Saturday, January 26, 2019
Green Book
Tuesday, January 1, 2019
Vice
The movie is not bad but it fails to show the evolution of the inscrutable psychopath within the rarest of the rare--the family of psychopaths--Lynne, Dick and Liz. In particular, nothing is told about his family and influences before his marriage to Lynne. This cannot be surprising--after all there is no rational explanation of the behavior of psychopaths other than some people enjoy hurting other people. Low IQ psychopaths become serial killers and hurt dozens; high IQs go to the media, Wall Street, the CIA and the State Department and, in the case of some, to the Presidency and hurt millions.

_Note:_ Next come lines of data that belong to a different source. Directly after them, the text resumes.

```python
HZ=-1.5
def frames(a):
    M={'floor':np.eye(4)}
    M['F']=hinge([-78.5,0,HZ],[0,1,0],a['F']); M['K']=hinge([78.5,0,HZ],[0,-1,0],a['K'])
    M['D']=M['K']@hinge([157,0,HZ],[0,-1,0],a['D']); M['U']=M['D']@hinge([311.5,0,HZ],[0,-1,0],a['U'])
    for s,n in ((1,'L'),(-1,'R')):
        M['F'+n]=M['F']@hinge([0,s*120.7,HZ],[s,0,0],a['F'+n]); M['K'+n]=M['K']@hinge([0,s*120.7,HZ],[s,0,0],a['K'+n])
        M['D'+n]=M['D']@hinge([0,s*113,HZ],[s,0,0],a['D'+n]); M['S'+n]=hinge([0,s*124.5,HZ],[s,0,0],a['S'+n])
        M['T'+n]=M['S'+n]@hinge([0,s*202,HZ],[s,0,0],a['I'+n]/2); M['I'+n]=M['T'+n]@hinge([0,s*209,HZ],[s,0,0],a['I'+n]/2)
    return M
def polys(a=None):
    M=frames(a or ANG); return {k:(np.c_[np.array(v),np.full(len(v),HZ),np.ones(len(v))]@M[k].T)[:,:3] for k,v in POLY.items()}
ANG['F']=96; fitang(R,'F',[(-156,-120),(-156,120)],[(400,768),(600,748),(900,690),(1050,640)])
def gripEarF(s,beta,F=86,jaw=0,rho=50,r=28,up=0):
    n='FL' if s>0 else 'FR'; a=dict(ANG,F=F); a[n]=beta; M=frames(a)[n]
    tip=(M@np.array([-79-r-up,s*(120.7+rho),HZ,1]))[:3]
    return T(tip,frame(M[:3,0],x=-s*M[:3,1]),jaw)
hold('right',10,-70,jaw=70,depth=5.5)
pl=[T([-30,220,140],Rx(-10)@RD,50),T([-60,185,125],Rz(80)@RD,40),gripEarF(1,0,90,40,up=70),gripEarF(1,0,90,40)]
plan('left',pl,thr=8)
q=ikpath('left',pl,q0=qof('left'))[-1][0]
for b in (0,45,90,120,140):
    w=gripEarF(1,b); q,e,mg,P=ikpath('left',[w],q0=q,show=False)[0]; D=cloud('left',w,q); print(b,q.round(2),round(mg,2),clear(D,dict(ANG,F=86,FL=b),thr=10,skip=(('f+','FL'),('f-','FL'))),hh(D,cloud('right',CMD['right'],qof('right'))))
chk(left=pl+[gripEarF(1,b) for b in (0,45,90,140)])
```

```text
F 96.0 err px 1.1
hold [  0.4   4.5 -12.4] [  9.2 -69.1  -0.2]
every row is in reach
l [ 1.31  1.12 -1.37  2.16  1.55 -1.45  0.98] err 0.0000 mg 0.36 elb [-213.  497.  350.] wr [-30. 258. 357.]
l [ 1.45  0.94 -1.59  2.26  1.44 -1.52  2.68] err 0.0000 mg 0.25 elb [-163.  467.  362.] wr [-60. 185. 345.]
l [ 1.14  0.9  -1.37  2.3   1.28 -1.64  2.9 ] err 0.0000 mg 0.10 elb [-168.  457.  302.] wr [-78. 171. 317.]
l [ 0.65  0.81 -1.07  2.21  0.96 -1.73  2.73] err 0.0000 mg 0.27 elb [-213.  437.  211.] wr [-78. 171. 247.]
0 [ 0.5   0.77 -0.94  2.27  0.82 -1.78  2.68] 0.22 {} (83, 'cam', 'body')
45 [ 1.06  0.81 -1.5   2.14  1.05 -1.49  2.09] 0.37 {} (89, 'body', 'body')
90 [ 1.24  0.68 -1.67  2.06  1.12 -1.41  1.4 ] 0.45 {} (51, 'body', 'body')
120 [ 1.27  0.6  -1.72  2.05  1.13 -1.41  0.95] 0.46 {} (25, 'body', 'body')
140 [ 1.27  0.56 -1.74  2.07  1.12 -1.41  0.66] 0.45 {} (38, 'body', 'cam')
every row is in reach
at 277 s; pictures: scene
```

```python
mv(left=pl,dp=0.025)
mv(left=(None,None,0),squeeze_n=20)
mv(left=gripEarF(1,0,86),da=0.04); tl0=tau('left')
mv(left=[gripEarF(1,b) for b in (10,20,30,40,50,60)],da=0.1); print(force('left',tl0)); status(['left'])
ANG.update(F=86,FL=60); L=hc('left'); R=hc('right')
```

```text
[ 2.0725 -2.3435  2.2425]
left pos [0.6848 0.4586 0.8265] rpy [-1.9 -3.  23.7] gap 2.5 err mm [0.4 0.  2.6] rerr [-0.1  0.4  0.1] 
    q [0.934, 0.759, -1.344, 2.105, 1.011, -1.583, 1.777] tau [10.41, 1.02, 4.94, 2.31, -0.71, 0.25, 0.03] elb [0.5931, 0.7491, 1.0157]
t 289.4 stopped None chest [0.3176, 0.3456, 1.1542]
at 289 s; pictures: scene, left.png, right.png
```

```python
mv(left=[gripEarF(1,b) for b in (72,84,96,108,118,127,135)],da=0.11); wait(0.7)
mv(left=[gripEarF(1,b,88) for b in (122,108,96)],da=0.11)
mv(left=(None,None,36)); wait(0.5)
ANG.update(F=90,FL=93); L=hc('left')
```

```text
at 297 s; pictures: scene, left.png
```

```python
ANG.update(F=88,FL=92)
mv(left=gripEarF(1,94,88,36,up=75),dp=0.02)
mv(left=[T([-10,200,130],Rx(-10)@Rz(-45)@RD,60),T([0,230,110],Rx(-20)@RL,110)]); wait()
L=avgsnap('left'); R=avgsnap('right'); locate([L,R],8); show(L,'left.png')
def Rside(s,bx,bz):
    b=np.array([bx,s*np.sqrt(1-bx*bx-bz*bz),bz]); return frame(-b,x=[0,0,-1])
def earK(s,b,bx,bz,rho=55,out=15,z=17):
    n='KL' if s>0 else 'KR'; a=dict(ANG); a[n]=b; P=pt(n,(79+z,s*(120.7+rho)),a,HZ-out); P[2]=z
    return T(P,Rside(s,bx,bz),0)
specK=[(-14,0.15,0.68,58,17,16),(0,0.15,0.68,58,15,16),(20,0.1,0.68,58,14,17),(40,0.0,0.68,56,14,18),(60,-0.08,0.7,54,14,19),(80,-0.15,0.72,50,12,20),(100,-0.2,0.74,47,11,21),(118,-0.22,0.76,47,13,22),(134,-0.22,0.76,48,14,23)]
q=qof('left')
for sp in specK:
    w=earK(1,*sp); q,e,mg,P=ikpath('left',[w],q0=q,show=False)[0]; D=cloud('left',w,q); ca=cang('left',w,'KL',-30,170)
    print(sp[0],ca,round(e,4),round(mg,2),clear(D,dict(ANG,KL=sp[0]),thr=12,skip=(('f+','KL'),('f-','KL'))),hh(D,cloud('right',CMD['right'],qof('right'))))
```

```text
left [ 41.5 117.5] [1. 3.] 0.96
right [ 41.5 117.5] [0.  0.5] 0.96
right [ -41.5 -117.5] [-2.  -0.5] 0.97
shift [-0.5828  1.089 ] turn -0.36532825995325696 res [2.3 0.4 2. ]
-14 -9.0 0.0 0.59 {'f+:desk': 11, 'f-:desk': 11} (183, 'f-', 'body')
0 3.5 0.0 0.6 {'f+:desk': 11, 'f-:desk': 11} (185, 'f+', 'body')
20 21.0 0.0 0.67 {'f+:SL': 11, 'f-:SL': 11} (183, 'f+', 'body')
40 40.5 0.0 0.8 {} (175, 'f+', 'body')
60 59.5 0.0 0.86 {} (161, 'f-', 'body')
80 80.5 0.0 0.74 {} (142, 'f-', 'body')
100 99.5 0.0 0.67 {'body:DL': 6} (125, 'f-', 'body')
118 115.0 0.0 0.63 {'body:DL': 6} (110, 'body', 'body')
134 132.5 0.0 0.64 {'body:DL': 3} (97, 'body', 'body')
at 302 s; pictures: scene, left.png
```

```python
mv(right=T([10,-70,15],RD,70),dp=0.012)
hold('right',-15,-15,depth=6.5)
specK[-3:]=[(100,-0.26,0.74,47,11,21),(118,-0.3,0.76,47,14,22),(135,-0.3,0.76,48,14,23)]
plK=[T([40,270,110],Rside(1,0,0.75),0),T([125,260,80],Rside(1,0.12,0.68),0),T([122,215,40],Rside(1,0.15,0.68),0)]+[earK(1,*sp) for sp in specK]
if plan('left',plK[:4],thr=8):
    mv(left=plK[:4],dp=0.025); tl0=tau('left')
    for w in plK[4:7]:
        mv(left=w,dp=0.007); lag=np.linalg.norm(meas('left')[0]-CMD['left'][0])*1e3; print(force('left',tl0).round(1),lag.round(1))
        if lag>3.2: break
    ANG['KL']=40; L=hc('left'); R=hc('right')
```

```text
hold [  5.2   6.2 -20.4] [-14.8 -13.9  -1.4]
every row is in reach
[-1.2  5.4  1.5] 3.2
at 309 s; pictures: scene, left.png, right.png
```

However, Cheney in the Dreyfus cameo in W is really shown as a pure evil without any explanation or comment. Paolo Sorrentino in Il Divo is superb in showing another inscrutable, Giulio Andreotti in minute details such as him attentively reading obscene graffiti on himself on the Roman wall or discussing household finances with his wife after the day of plotting corruption, treason and murder. But Sorrentino is the greatest director after the death of Italy's generation of the greatest (Fellini, Rosselini, Antonioni, De Sica, Visconti and Zavattini). Christian Bale is a fine actor but he was not given enough substance to work with.